If you have read my recent posts, you know that we have learned a good deal about how loons defend their young from opportunistic intruders, which on occasion find and kill chicks less than two weeks old. We know that males possess a acoustic tool that females do not — the yodel — which conveys aggressive motivation and therefore can be used to discourage intruders within earshot of the territory from landing there and imperiling the chicks. What was less clear was whether males yodeled at a high rate as a generalized strategy to inform would-be intruders that visits to the yodeler’s territory would likely provoke an attack or whether, instead, yodels were targeted at specific intruders as they passed over a territory or began to land there.

On Saturday morning I arrived at Woodcock to find the male with a tiny chick riding on his back. The female was on the nest 200 meters away, incubating the second egg, which by now might have produced a second chick. As the sun rose above the horizon that day, intruders criss-crossed the airspace above the territory. Two such “flyovers” were especially enlightening. At 535, two intruders began to descend as they crossed the lake, preparing to land next to the male, near the lake’s center. The male crouched down, dumping the chick into the water, and uncorked a deafening yodel at just this moment. In response, the two flyers checked their glide down towards the lake, flapped rapidly to regain lost altitude, and flew off to try their luck elsewhere. Seventeen minutes later, this pattern was repeated. This time a lone flyer crossed just above my canoe, descended to within three meters of the lake surface — the whistling of wind across its wings easily audible in the morning stillness — before hearing the male’s acoustic objection and beating its wings desperately to abort the landing and ascend.

Though we had statistical evidence to suggest that male loons used yodels to repel specific intruders, I had never observed as clearly the effective targeting of flying intruders by a yodeling male. While songbirds sing incessantly during the spring in nonspecific fashion — that is, they sing repeatedly over hours, days and weeks to communicate their readiness to mate to any female in the vicinity and/or their willingness to defend their territory to any male that happens to be nearby — male loons seem to use yodels with surgical precision. In other words, loon males yodel rarely, and when they do, they aim their yodel at a specific target with a specific goal in mind.

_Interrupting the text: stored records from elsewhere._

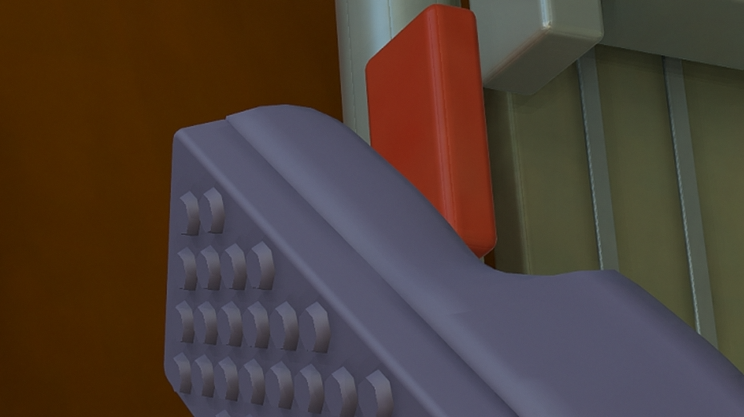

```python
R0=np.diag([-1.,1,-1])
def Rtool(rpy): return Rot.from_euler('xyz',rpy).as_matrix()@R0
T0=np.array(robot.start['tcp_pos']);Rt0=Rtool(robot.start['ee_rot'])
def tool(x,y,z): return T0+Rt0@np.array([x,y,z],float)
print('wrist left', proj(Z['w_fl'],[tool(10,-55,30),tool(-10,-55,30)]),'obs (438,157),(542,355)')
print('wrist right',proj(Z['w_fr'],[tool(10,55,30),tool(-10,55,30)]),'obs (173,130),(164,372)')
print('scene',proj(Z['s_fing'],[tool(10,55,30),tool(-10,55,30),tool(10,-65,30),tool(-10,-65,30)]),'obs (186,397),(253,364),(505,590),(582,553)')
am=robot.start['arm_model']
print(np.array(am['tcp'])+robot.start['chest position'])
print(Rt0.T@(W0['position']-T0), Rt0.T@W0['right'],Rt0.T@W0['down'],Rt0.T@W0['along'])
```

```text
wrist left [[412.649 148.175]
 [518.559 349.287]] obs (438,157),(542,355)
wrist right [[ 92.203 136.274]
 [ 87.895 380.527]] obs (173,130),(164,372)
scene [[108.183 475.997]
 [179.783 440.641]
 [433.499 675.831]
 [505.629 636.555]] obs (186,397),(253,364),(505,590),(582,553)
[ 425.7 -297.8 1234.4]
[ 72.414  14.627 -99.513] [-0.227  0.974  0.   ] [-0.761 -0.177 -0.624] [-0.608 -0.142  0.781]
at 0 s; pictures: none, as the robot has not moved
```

Why are male loons so stingy with their yodels? Two possibilities come to mind. First, yodels appear to have a relatively high metabolic cost compared to songs of other animals. Perhaps, then, mere energy conservation places a limit on the frequency of this call. Second, Jay Mager’s work has shown that males reveal both their physical size and their physical condition when they yodel. By yodeling, therefore, a male might convey information about himself that he would prefer to keep private. Of course, a large male in good physical condition should be more apt to yodel, one might argue, whereas a small, ailing male should keep his bill shut so as to avoid an eviction attempt by a rival passing overhead.

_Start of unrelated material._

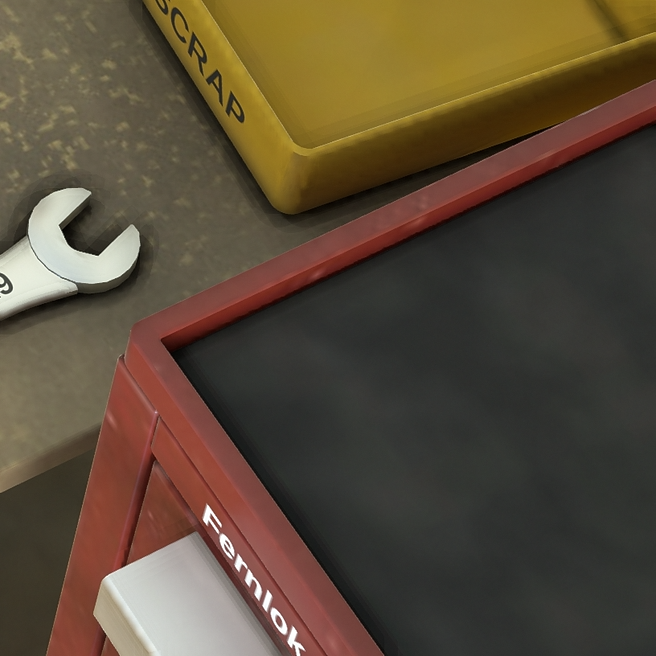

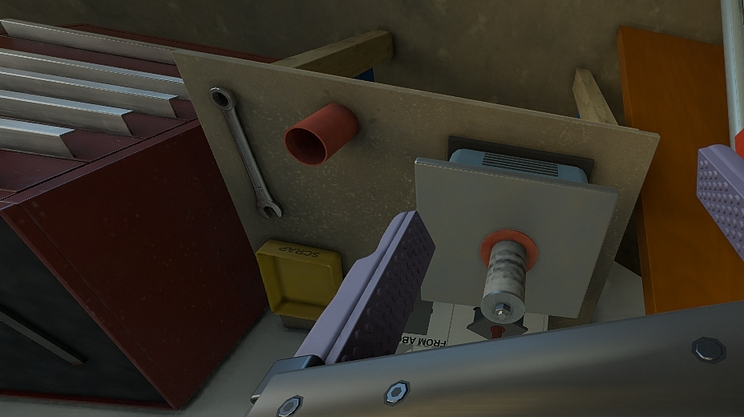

I look forward to testing the prediction that male loons yodel rarely — and vary systematically from one to another in their tendency to emit the vocalization — as a means to avoid sharing information about themselves. That is a clear, well-grounded prediction that might produce an important finding. But my morning on Woodcock reminded me of a great benefit that I earn from spending time in the field observing loons. One can spend countless hours entering data and churning through statistical analyses to reach a rock-solid conclusion about animal behavior (and I do). But the occasional “Eureka” moment spent with animals in the field is invaluable.